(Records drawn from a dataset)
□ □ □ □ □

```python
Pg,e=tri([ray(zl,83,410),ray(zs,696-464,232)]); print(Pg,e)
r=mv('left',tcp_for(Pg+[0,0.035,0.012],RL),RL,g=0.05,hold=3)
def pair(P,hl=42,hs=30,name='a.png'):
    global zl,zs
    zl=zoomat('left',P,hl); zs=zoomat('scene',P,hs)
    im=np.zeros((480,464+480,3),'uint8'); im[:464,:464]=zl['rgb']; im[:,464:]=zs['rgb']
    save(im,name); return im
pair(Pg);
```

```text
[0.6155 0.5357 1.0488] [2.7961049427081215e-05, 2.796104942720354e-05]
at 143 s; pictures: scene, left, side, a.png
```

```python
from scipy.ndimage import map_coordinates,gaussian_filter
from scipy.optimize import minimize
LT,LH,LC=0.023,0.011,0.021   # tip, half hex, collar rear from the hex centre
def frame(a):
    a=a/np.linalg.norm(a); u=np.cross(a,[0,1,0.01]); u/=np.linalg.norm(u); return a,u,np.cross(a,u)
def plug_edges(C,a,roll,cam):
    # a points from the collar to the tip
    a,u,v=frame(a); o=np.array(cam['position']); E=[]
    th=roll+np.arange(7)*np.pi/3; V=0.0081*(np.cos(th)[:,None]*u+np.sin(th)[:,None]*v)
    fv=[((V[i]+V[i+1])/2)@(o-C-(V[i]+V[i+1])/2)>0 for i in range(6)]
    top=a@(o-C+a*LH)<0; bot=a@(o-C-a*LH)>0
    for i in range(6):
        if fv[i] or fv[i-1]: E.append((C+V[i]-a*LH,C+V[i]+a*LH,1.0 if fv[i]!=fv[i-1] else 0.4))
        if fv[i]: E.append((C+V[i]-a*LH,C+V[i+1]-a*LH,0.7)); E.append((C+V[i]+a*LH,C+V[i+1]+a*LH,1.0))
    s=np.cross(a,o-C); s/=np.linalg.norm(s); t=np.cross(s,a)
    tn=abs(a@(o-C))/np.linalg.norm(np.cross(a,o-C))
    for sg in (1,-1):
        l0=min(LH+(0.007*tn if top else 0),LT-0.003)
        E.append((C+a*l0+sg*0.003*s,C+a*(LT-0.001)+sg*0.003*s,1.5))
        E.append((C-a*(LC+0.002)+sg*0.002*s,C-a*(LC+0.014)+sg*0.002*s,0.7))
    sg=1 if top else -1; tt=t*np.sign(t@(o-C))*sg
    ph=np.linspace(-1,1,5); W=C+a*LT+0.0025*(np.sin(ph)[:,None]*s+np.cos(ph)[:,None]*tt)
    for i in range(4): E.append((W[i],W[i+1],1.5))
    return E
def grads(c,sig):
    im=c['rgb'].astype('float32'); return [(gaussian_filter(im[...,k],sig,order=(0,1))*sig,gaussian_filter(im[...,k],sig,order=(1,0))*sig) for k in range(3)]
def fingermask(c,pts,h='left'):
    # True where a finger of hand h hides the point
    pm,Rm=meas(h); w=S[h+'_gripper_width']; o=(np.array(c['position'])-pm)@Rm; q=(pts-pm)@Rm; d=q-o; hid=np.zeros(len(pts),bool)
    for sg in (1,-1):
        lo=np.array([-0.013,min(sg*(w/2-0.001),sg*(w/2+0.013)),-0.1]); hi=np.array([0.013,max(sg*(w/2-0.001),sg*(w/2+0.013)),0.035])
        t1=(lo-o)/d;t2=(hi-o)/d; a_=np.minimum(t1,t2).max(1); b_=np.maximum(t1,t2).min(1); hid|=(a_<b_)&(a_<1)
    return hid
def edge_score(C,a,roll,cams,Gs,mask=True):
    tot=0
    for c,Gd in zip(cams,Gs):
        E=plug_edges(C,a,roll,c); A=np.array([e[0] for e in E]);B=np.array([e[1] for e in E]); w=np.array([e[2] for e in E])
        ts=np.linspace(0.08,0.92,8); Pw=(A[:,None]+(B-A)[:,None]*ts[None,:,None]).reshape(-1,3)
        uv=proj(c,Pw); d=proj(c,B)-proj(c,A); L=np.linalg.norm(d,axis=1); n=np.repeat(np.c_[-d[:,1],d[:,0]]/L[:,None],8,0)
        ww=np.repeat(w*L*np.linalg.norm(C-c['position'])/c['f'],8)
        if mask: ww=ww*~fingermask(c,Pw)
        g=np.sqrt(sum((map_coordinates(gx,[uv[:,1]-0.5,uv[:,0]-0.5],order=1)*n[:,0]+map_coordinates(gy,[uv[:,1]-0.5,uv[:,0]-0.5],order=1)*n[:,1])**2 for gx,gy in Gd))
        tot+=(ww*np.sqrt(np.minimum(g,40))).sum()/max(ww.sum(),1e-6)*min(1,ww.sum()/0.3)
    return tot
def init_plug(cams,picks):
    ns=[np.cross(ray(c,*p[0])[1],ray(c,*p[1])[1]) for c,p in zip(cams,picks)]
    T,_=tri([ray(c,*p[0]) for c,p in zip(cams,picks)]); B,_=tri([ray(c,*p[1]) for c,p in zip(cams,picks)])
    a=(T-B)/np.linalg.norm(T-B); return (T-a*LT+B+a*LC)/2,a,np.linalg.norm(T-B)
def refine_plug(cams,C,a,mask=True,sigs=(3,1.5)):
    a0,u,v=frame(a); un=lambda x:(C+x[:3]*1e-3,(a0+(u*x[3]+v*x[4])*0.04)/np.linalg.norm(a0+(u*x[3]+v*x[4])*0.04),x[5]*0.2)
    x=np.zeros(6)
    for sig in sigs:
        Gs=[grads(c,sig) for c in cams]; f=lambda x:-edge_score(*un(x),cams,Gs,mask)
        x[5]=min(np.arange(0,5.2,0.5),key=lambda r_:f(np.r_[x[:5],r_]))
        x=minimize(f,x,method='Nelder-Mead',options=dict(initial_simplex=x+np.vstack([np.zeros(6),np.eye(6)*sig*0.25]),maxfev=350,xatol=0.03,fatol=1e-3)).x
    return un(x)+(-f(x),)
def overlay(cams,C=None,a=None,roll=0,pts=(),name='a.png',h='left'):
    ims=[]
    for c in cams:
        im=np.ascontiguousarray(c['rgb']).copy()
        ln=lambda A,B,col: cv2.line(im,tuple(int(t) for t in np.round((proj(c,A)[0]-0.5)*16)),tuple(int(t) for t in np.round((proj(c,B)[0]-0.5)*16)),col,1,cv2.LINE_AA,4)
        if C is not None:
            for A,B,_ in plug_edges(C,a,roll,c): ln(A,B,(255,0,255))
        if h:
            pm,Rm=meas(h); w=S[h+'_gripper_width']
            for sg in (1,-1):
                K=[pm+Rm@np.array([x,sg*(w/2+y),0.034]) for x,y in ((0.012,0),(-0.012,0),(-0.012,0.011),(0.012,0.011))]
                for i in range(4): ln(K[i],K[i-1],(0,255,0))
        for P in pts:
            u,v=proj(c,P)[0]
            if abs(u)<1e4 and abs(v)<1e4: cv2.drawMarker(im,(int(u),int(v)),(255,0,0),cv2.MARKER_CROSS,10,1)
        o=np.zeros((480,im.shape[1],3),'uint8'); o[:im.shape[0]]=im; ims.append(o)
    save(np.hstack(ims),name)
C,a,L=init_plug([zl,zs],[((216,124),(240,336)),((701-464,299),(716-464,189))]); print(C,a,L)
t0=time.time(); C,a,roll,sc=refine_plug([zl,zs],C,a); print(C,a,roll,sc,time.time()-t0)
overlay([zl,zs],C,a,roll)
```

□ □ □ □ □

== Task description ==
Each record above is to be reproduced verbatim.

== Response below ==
```python
Pg,e=tri([ray(zl,83,410),ray(zs,696-464,232)]); print(Pg,e)
r=mv('left',tcp_for(Pg+[0,0.035,0.012],RL),RL,g=0.05,hold=3)
def pair(P,hl=42,hs=30,name='a.png'):
    global zl,zs
    zl=zoomat('left',P,hl); zs=zoomat('scene',P,hs)
    im=np.zeros((480,464+480,3),'uint8'); im[:464,:464]=zl['rgb']; im[:,464:]=zs['rgb']
    save(im,name); return im
pair(Pg);
```

```text
[0.6155 0.5357 1.0488] [2.7961049427081215e-05, 2.796104942720354e-05]
at 143 s; pictures: scene, left, side, a.png
```

```python
from scipy.ndimage import map_coordinates,gaussian_filter
from scipy.optimize import minimize
LT,LH,LC=0.023,0.011,0.021   # tip, half hex, collar rear from the hex centre
def frame(a):
    a=a/np.linalg.norm(a); u=np.cross(a,[0,1,0.01]); u/=np.linalg.norm(u); return a,u,np.cross(a,u)
def plug_edges(C,a,roll,cam):
    # a points from the collar to the tip
    a,u,v=frame(a); o=np.array(cam['position']); E=[]
    th=roll+np.arange(7)*np.pi/3; V=0.0081*(np.cos(th)[:,None]*u+np.sin(th)[:,None]*v)
    fv=[((V[i]+V[i+1])/2)@(o-C-(V[i]+V[i+1])/2)>0 for i in range(6)]
    top=a@(o-C+a*LH)<0; bot=a@(o-C-a*LH)>0
    for i in range(6):
        if fv[i] or fv[i-1]: E.append((C+V[i]-a*LH,C+V[i]+a*LH,1.0 if fv[i]!=fv[i-1] else 0.4))
        if fv[i]: E.append((C+V[i]-a*LH,C+V[i+1]-a*LH,0.7)); E.append((C+V[i]+a*LH,C+V[i+1]+a*LH,1.0))
    s=np.cross(a,o-C); s/=np.linalg.norm(s); t=np.cross(s,a)
    tn=abs(a@(o-C))/np.linalg.norm(np.cross(a,o-C))
    for sg in (1,-1):
        l0=min(LH+(0.007*tn if top else 0),LT-0.003)
        E.append((C+a*l0+sg*0.003*s,C+a*(LT-0.001)+sg*0.003*s,1.5))
        E.append((C-a*(LC+0.002)+sg*0.002*s,C-a*(LC+0.014)+sg*0.002*s,0.7))
    sg=1 if top else -1; tt=t*np.sign(t@(o-C))*sg
    ph=np.linspace(-1,1,5); W=C+a*LT+0.0025*(np.sin(ph)[:,None]*s+np.cos(ph)[:,None]*tt)
    for i in range(4): E.append((W[i],W[i+1],1.5))
    return E
def grads(c,sig):
    im=c['rgb'].astype('float32'); return [(gaussian_filter(im[...,k],sig,order=(0,1))*sig,gaussian_filter(im[...,k],sig,order=(1,0))*sig) for k in range(3)]
def fingermask(c,pts,h='left'):
    # True where a finger of hand h hides the point
    pm,Rm=meas(h); w=S[h+'_gripper_width']; o=(np.array(c['position'])-pm)@Rm; q=(pts-pm)@Rm; d=q-o; hid=np.zeros(len(pts),bool)
    for sg in (1,-1):
        lo=np.array([-0.013,min(sg*(w/2-0.001),sg*(w/2+0.013)),-0.1]); hi=np.array([0.013,max(sg*(w/2-0.001),sg*(w/2+0.013)),0.035])
        t1=(lo-o)/d;t2=(hi-o)/d; a_=np.minimum(t1,t2).max(1); b_=np.maximum(t1,t2).min(1); hid|=(a_<b_)&(a_<1)
    return hid
def edge_score(C,a,roll,cams,Gs,mask=True):
    tot=0
    for c,Gd in zip(cams,Gs):
        E=plug_edges(C,a,roll,c); A=np.array([e[0] for e in E]);B=np.array([e[1] for e in E]); w=np.array([e[2] for e in E])
        ts=np.linspace(0.08,0.92,8); Pw=(A[:,None]+(B-A)[:,None]*ts[None,:,None]).reshape(-1,3)
        uv=proj(c,Pw); d=proj(c,B)-proj(c,A); L=np.linalg.norm(d,axis=1); n=np.repeat(np.c_[-d[:,1],d[:,0]]/L[:,None],8,0)
        ww=np.repeat(w*L*np.linalg.norm(C-c['position'])/c['f'],8)
        if mask: ww=ww*~fingermask(c,Pw)
        g=np.sqrt(sum((map_coordinates(gx,[uv[:,1]-0.5,uv[:,0]-0.5],order=1)*n[:,0]+map_coordinates(gy,[uv[:,1]-0.5,uv[:,0]-0.5],order=1)*n[:,1])**2 for gx,gy in Gd))
        tot+=(ww*np.sqrt(np.minimum(g,40))).sum()/max(ww.sum(),1e-6)*min(1,ww.sum()/0.3)
    return tot
def init_plug(cams,picks):
    ns=[np.cross(ray(c,*p[0])[1],ray(c,*p[1])[1]) for c,p in zip(cams,picks)]
    T,_=tri([ray(c,*p[0]) for c,p in zip(cams,picks)]); B,_=tri([ray(c,*p[1]) for c,p in zip(cams,picks)])
    a=(T-B)/np.linalg.norm(T-B); return (T-a*LT+B+a*LC)/2,a,np.linalg.norm(T-B)
def refine_plug(cams,C,a,mask=True,sigs=(3,1.5)):
    a0,u,v=frame(a); un=lambda x:(C+x[:3]*1e-3,(a0+(u*x[3]+v*x[4])*0.04)/np.linalg.norm(a0+(u*x[3]+v*x[4])*0.04),x[5]*0.2)
    x=np.zeros(6)
    for sig in sigs:
        Gs=[grads(c,sig) for c in cams]; f=lambda x:-edge_score(*un(x),cams,Gs,mask)
        x[5]=min(np.arange(0,5.2,0.5),key=lambda r_:f(np.r_[x[:5],r_]))
        x=minimize(f,x,method='Nelder-Mead',options=dict(initial_simplex=x+np.vstack([np.zeros(6),np.eye(6)*sig*0.25]),maxfev=350,xatol=0.03,fatol=1e-3)).x
    return un(x)+(-f(x),)
def overlay(cams,C=None,a=None,roll=0,pts=(),name='a.png',h='left'):
    ims=[]
    for c in cams:
        im=np.ascontiguousarray(c['rgb']).copy()
        ln=lambda A,B,col: cv2.line(im,tuple(int(t) for t in np.round((proj(c,A)[0]-0.5)*16)),tuple(int(t) for t in np.round((proj(c,B)[0]-0.5)*16)),col,1,cv2.LINE_AA,4)
        if C is not None:
            for A,B,_ in plug_edges(C,a,roll,c): ln(A,B,(255,0,255))
        if h:
            pm,Rm=meas(h); w=S[h+'_gripper_width']
            for sg in (1,-1):
                K=[pm+Rm@np.array([x,sg*(w/2+y),0.034]) for x,y in ((0.012,0),(-0.012,0),(-0.012,0.011),(0.012,0.011))]
                for i in range(4): ln(K[i],K[i-1],(0,255,0))
        for P in pts:
            u,v=proj(c,P)[0]
            if abs(u)<1e4 and abs(v)<1e4: cv2.drawMarker(im,(int(u),int(v)),(255,0,0),cv2.MARKER_CROSS,10,1)
        o=np.zeros((480,im.shape[1],3),'uint8'); o[:im.shape[0]]=im; ims.append(o)
    save(np.hstack(ims),name)
C,a,L=init_plug([zl,zs],[((216,124),(240,336)),((701-464,299),(716-464,189))]); print(C,a,L)
t0=time.time(); C,a,roll,sc=refine_plug([zl,zs],C,a); print(C,a,roll,sc,time.time()-t0)
overlay([zl,zs],C,a,roll)
```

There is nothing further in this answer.